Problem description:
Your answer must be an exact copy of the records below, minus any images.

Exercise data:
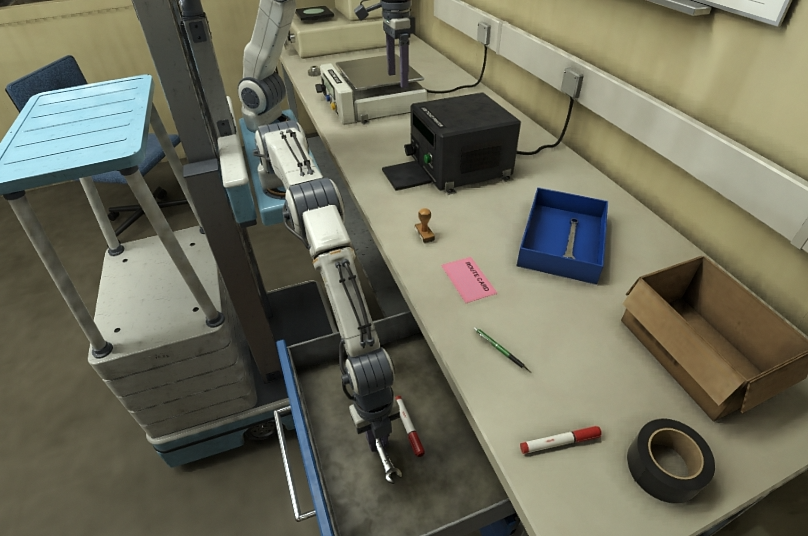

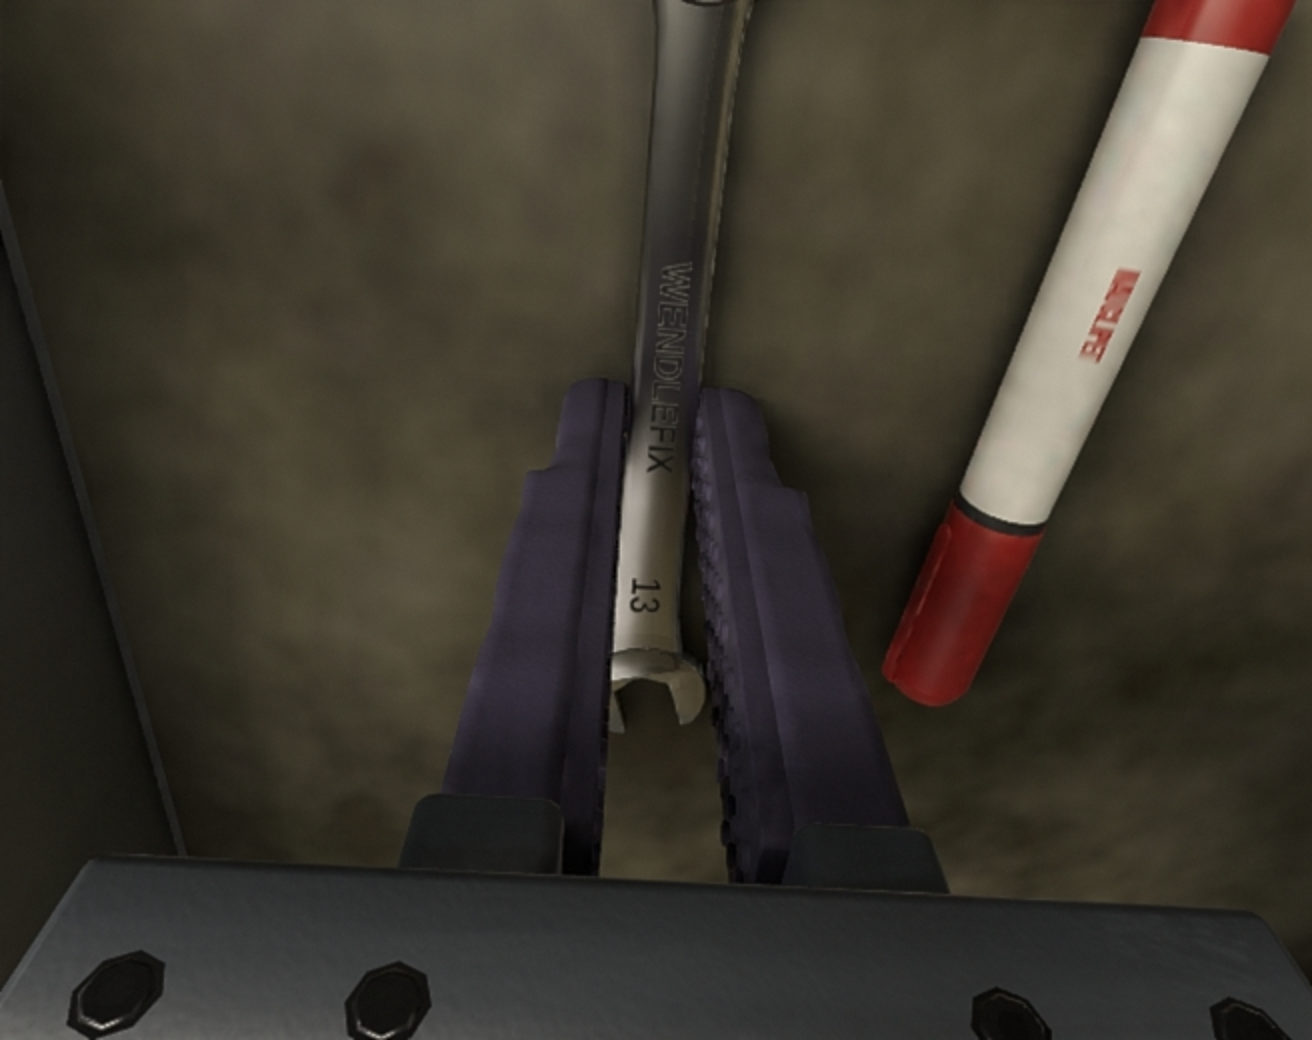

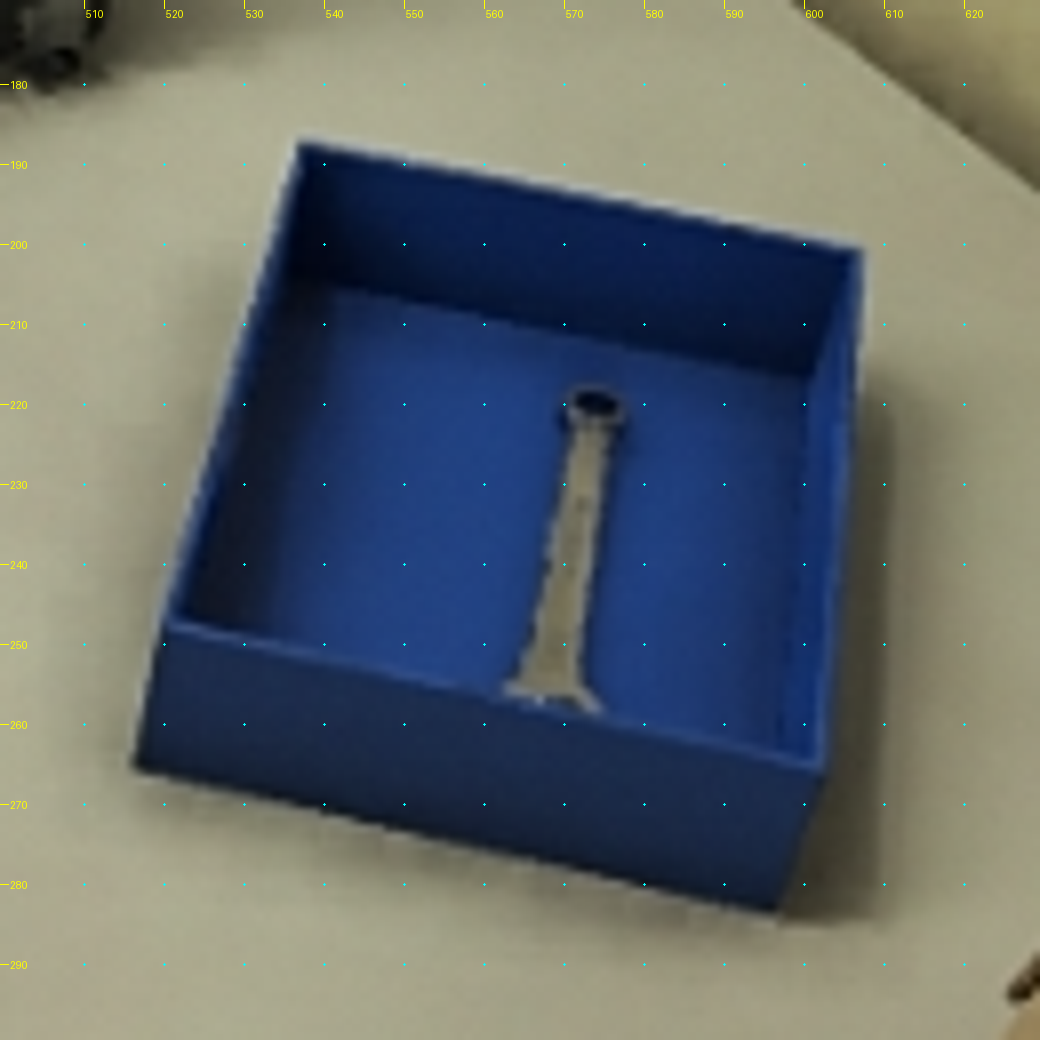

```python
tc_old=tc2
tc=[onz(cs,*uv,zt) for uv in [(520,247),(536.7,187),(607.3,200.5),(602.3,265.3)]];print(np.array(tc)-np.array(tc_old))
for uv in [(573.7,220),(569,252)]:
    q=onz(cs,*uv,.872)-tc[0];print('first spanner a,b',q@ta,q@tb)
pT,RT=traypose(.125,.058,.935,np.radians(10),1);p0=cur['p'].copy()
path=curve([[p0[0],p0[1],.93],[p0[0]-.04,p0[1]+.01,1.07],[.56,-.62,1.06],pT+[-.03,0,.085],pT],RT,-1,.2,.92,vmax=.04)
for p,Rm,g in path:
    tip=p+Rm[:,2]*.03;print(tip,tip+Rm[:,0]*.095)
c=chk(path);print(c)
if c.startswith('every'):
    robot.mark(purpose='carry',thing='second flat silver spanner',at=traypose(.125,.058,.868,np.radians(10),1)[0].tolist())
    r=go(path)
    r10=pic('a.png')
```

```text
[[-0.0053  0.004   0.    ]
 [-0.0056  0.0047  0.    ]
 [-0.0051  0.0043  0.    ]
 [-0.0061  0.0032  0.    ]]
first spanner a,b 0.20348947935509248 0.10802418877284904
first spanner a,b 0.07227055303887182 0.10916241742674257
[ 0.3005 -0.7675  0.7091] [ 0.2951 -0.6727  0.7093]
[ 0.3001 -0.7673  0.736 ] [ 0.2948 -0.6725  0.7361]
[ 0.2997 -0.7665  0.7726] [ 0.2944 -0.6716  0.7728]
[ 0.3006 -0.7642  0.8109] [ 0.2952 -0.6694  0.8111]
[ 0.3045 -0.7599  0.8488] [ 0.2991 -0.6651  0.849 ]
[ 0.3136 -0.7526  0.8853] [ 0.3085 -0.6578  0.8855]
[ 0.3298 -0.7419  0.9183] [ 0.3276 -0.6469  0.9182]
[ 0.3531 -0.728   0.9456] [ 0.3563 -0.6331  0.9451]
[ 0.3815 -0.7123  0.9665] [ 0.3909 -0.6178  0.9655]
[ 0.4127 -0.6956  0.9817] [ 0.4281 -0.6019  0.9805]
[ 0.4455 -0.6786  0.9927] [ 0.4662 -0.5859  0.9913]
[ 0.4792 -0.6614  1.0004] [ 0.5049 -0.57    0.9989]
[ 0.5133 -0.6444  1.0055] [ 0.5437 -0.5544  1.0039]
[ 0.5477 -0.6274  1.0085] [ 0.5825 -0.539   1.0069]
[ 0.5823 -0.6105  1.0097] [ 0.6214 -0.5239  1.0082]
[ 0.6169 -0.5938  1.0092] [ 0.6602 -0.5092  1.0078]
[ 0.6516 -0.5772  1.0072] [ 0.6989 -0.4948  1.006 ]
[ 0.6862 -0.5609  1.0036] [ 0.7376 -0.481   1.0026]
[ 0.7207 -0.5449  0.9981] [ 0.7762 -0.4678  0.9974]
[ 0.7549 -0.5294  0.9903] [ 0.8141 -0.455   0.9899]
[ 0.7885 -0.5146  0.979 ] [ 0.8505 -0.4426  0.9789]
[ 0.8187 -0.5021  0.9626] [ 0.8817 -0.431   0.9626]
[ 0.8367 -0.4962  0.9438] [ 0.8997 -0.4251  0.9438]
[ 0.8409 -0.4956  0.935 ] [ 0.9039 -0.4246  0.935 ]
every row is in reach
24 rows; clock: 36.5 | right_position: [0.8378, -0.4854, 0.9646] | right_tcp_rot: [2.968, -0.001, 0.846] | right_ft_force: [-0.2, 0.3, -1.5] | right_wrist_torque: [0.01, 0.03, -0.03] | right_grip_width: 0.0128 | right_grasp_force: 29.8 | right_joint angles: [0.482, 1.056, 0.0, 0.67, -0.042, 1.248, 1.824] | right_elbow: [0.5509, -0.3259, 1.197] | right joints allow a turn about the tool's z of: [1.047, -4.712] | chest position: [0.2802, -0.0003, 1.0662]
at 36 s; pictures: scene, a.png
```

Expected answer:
```python
tc_old=tc2
tc=[onz(cs,*uv,zt) for uv in [(520,247),(536.7,187),(607.3,200.5),(602.3,265.3)]];print(np.array(tc)-np.array(tc_old))
for uv in [(573.7,220),(569,252)]:
    q=onz(cs,*uv,.872)-tc[0];print('first spanner a,b',q@ta,q@tb)
pT,RT=traypose(.125,.058,.935,np.radians(10),1);p0=cur['p'].copy()
path=curve([[p0[0],p0[1],.93],[p0[0]-.04,p0[1]+.01,1.07],[.56,-.62,1.06],pT+[-.03,0,.085],pT],RT,-1,.2,.92,vmax=.04)
for p,Rm,g in path:
    tip=p+Rm[:,2]*.03;print(tip,tip+Rm[:,0]*.095)
c=chk(path);print(c)
if c.startswith('every'):
    robot.mark(purpose='carry',thing='second flat silver spanner',at=traypose(.125,.058,.868,np.radians(10),1)[0].tolist())
    r=go(path)
    r10=pic('a.png')
```

```text
[[-0.0053  0.004   0.    ]
 [-0.0056  0.0047  0.    ]
 [-0.0051  0.0043  0.    ]
 [-0.0061  0.0032  0.    ]]
first spanner a,b 0.20348947935509248 0.10802418877284904
first spanner a,b 0.07227055303887182 0.10916241742674257
[ 0.3005 -0.7675  0.7091] [ 0.2951 -0.6727  0.7093]
[ 0.3001 -0.7673  0.736 ] [ 0.2948 -0.6725  0.7361]
[ 0.2997 -0.7665  0.7726] [ 0.2944 -0.6716  0.7728]
[ 0.3006 -0.7642  0.8109] [ 0.2952 -0.6694  0.8111]
[ 0.3045 -0.7599  0.8488] [ 0.2991 -0.6651  0.849 ]
[ 0.3136 -0.7526  0.8853] [ 0.3085 -0.6578  0.8855]
[ 0.3298 -0.7419  0.9183] [ 0.3276 -0.6469  0.9182]
[ 0.3531 -0.728   0.9456] [ 0.3563 -0.6331  0.9451]
[ 0.3815 -0.7123  0.9665] [ 0.3909 -0.6178  0.9655]
[ 0.4127 -0.6956  0.9817] [ 0.4281 -0.6019  0.9805]
[ 0.4455 -0.6786  0.9927] [ 0.4662 -0.5859  0.9913]
[ 0.4792 -0.6614  1.0004] [ 0.5049 -0.57    0.9989]
[ 0.5133 -0.6444  1.0055] [ 0.5437 -0.5544  1.0039]
[ 0.5477 -0.6274  1.0085] [ 0.5825 -0.539   1.0069]
[ 0.5823 -0.6105  1.0097] [ 0.6214 -0.5239  1.0082]
[ 0.6169 -0.5938  1.0092] [ 0.6602 -0.5092  1.0078]
[ 0.6516 -0.5772  1.0072] [ 0.6989 -0.4948  1.006 ]
[ 0.6862 -0.5609  1.0036] [ 0.7376 -0.481   1.0026]
[ 0.7207 -0.5449  0.9981] [ 0.7762 -0.4678  0.9974]
[ 0.7549 -0.5294  0.9903] [ 0.8141 -0.455   0.9899]
[ 0.7885 -0.5146  0.979 ] [ 0.8505 -0.4426  0.9789]
[ 0.8187 -0.5021  0.9626] [ 0.8817 -0.431   0.9626]
[ 0.8367 -0.4962  0.9438] [ 0.8997 -0.4251  0.9438]
[ 0.8409 -0.4956  0.935 ] [ 0.9039 -0.4246  0.935 ]
every row is in reach
24 rows; clock: 36.5 | right_position: [0.8378, -0.4854, 0.9646] | right_tcp_rot: [2.968, -0.001, 0.846] | right_ft_force: [-0.2, 0.3, -1.5] | right_wrist_torque: [0.01, 0.03, -0.03] | right_grip_width: 0.0128 | right_grasp_force: 29.8 | right_joint angles: [0.482, 1.056, 0.0, 0.67, -0.042, 1.248, 1.824] | right_elbow: [0.5509, -0.3259, 1.197] | right joints allow a turn about the tool's z of: [1.047, -4.712] | chest position: [0.2802, -0.0003, 1.0662]
at 36 s; pictures: scene, a.png
```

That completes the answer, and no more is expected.